Department of Genetic Medicine and Development, Faculty of Medicine, University of Geneva, Geneva, Switzerland; and.
Division of Pediatric Hematology/Oncology, Department of Pediatrics, School of Medicine, University of Michigan, Ann Arbor, MI.
Blood Adv. 2020 Nov 10;4(21):5480-5491. doi: 10.1182/bloodadvances.2020001472.
Plasma fibrinogen molecules comprise 2 copies of Aα, Bβ, and γ chains folded into a hexameric protein. A minor fibrinogen isoform with an extended Aα chain (AαE) is more abundant in newborn human blood than in adults. Larval zebrafish produce predominantly AαE-containing fibrinogen, but its functional significance is unclear. In 3-day-old zebrafish, when hemostasis is reliant on fibrinogen and erythrocyte-rich clotting but is largely thrombocyte-independent, we measured the time to occlusion (TTO) in a laser-induced venous thrombosis assay in 3 zebrafish strains (AB, TU, and AB × TL hybrids). AB larvae showed delayed TTO compared with the TU and AB × TL strains. Mating AB with TU or TL produced larvae with a TU-like TTO. In contrast to TU, AB larvae failed to produce fibrinogen AαE, due to a mutation in the AαE-specific coding region of fibrinogen α-chain gene (fga). We investigated whether the lack of AαE explained the delayed AB TTO. Transgenic expression of AαE, but not Aα, shortened the AB TTO to that of TU. AαE rescued venous occlusion in fibrinogen mutants or larvae with morpholino-targeted fibrinogen α-chain messenger RNA, but Aα was less effective. In 5-day-old larvae, circulating thrombocytes contribute to hemostasis, as visualized in Tg(itga2b:EGFP) transgenics. Laser-induced venous thrombocyte adhesion and aggregation is reduced in fibrinogen mutants, but transgenic expression of Aα or AαE restored similar thrombocyte accumulation at the injury site. Our data demonstrate a genetic modifier of venous thrombosis and a role for fibrinogen AαE in early developmental blood coagulation, and suggest a link between differentially expressed fibrinogen isoforms and the cell types available for clotting.

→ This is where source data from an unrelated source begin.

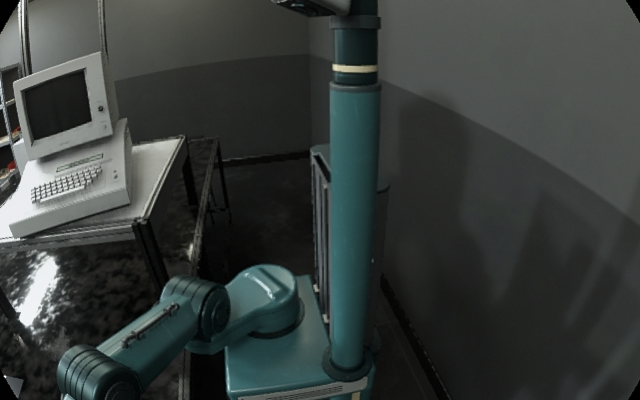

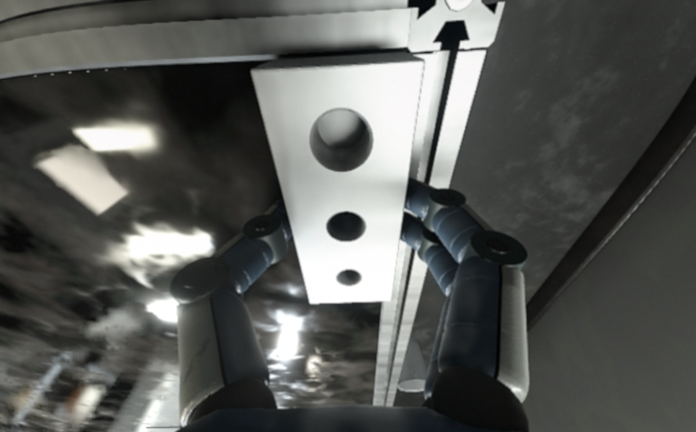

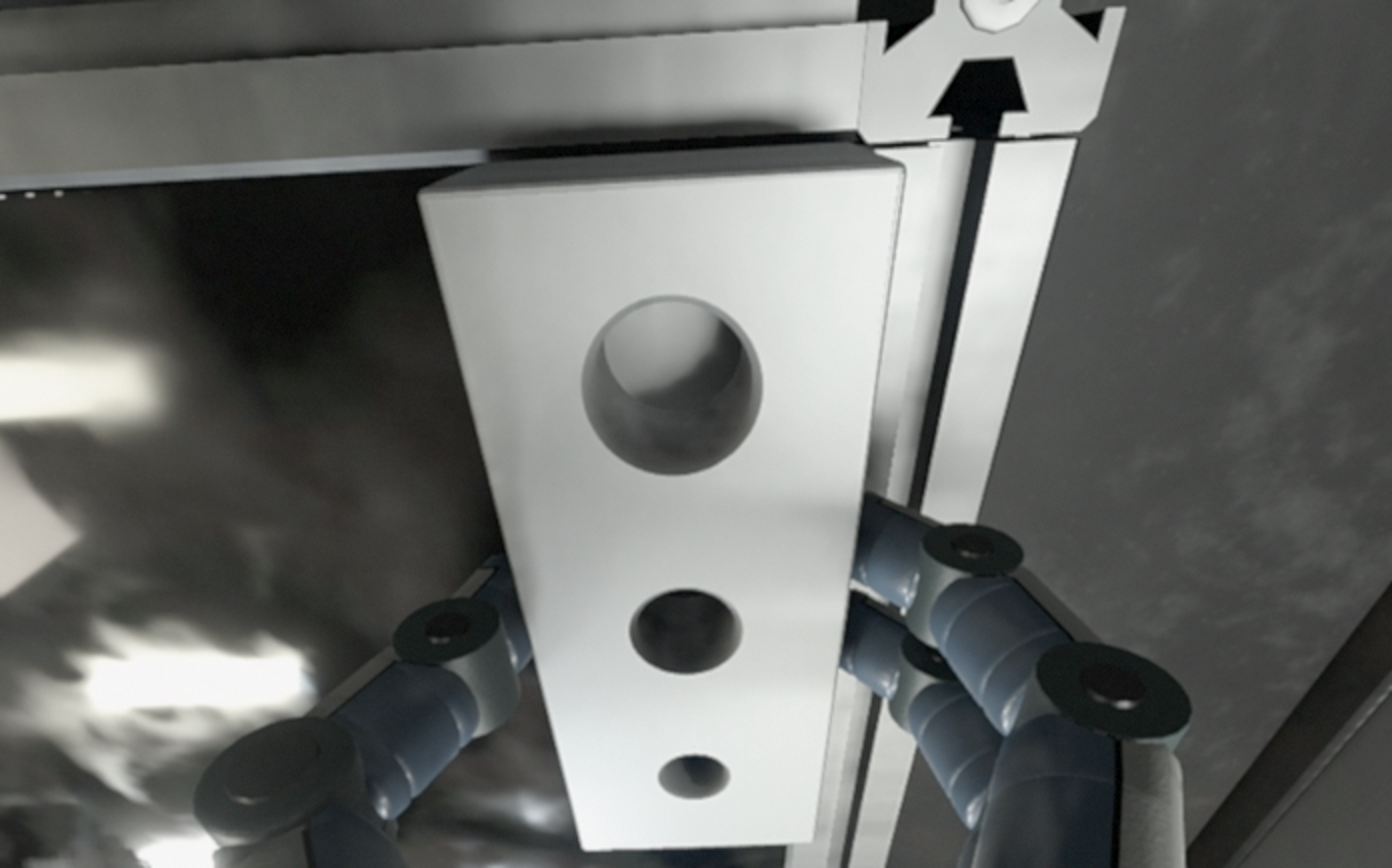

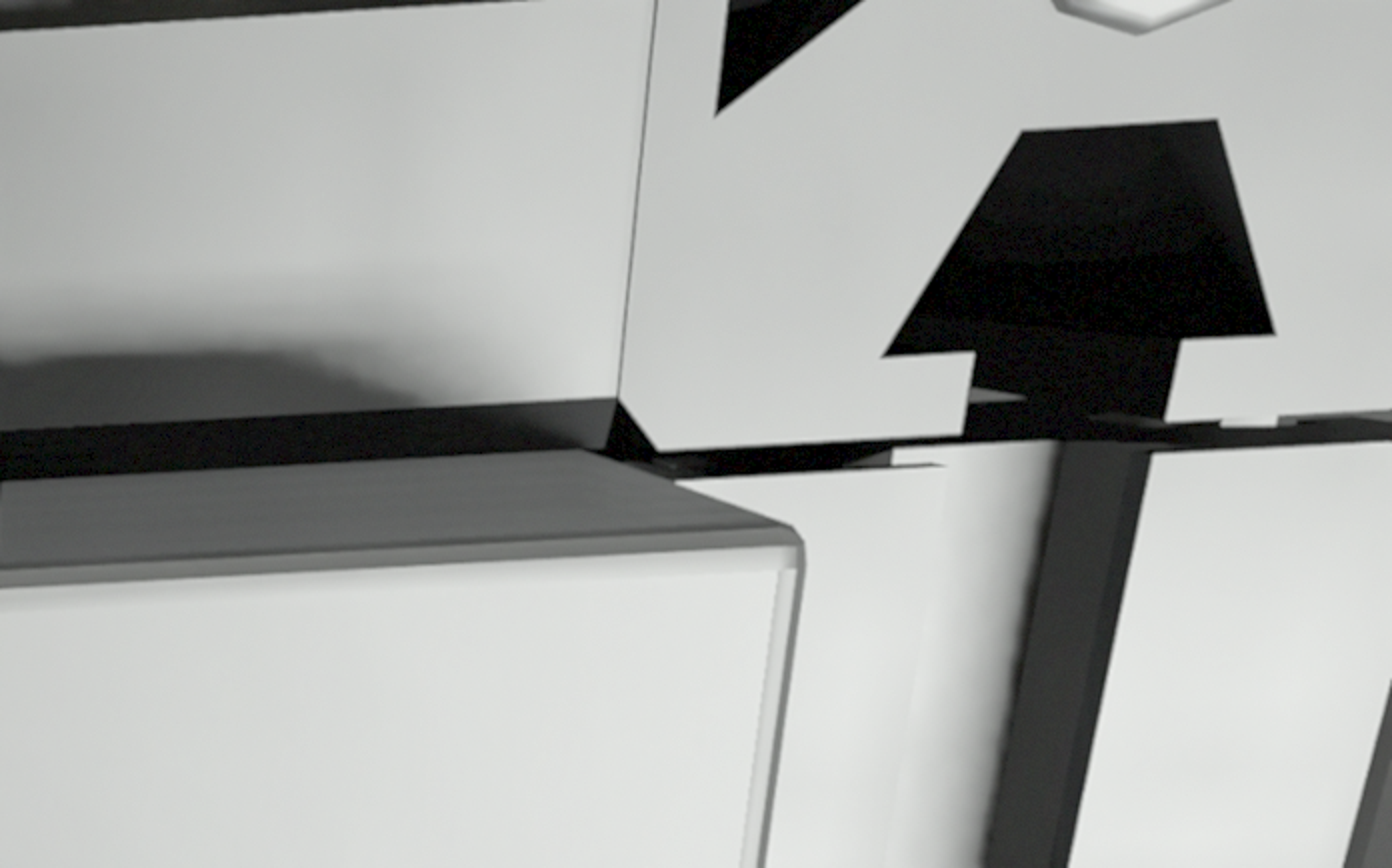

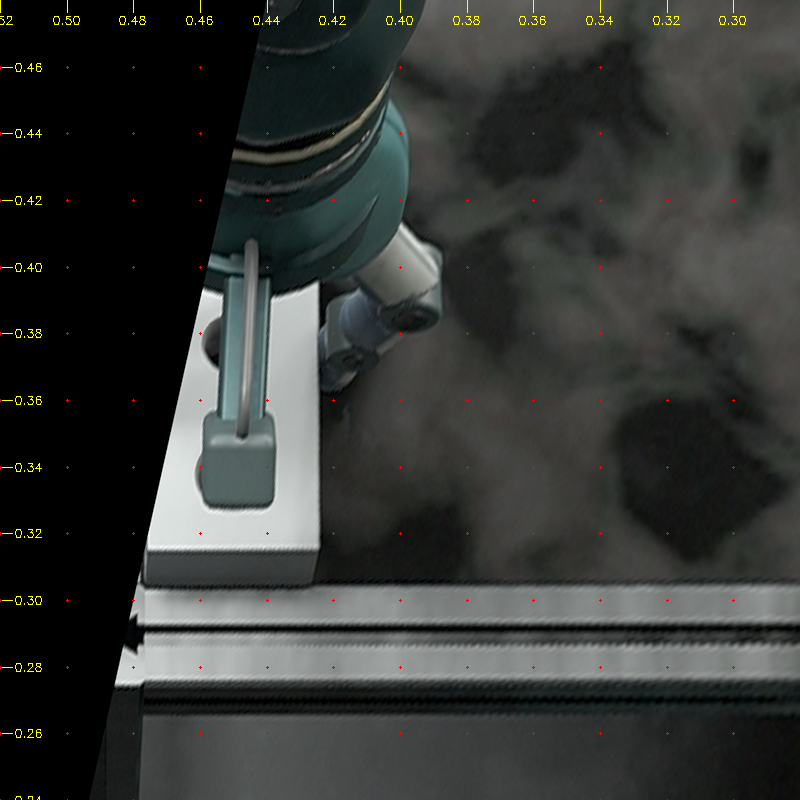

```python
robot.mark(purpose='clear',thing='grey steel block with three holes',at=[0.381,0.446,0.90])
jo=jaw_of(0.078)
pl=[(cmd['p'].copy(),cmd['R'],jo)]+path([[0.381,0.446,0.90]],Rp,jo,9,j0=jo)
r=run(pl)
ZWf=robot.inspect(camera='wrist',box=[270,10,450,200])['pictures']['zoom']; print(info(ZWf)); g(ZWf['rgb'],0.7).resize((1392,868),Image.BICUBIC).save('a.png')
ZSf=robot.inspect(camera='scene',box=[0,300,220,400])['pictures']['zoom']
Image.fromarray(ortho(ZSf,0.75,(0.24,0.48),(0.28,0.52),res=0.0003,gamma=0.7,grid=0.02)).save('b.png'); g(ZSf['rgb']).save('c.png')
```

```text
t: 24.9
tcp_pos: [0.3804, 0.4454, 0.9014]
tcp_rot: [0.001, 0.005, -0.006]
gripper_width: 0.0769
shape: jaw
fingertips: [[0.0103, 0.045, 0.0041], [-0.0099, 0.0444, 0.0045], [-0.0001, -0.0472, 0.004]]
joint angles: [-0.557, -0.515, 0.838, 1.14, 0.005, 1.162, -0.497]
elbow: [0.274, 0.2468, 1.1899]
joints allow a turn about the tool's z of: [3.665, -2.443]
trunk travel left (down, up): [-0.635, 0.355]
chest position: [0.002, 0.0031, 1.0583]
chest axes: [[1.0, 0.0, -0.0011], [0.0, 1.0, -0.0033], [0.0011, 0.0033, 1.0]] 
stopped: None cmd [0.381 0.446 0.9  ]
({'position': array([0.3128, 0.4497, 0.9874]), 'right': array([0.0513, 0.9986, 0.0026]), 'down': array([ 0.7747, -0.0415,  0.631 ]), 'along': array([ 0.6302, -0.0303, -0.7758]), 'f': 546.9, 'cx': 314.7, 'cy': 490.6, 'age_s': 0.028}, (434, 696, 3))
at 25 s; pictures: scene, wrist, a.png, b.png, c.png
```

血浆纤维蛋白原分子由 2 个 Aα、Bβ 和 γ 链组成,折叠成六聚体蛋白。一种 Aα 链延长的较少纤维蛋白原同工型(AαE)在新生儿血液中的丰度高于成人。幼体斑马鱼主要产生含有 AαE 的纤维蛋白原,但它的功能意义尚不清楚。在 3 日龄的斑马鱼中,止血依赖于纤维蛋白原和富含红细胞的血栓形成,但很大程度上依赖于血小板,我们在 3 种斑马鱼品系(AB、TU 和 AB × TL 杂交种)的激光诱导静脉血栓形成试验中测量了闭塞时间(TTO)。与 TU 和 AB × TL 品系相比,AB 幼鱼的 TTO 延迟。将 AB 与 TU 或 TL 交配产生的幼鱼具有 TU 样的 TTO。与 TU 不同的是,AB 幼鱼由于纤维蛋白原α链基因(fga)中 AαE 特异性编码区的突变而不能产生纤维蛋白原 AαE。我们研究了缺乏 AαE 是否解释了 AB TTO 的延迟。AαE 的转基因表达而非 Aα 缩短了 AB TTO 至 TU 的时间。AαE 挽救了纤维蛋白原突变体或纤维蛋白原α链信使 RNA 靶向 morpholino 的幼鱼的静脉闭塞,但 Aα 的效果较差。在 5 日龄的幼鱼中,循环血小板有助于止血,如 Tg(itga2b:EGFP)转基因动物中所示。在纤维蛋白原突变体中,激光诱导的静脉血小板黏附和聚集减少,但 Aα 或 AαE 的转基因表达恢复了损伤部位类似的血小板聚集。我们的数据证明了静脉血栓形成的遗传修饰因子和纤维蛋白原 AαE 在早期发育性凝血中的作用,并提示差异表达的纤维蛋白原同工型与可用于血栓形成的细胞类型之间存在联系。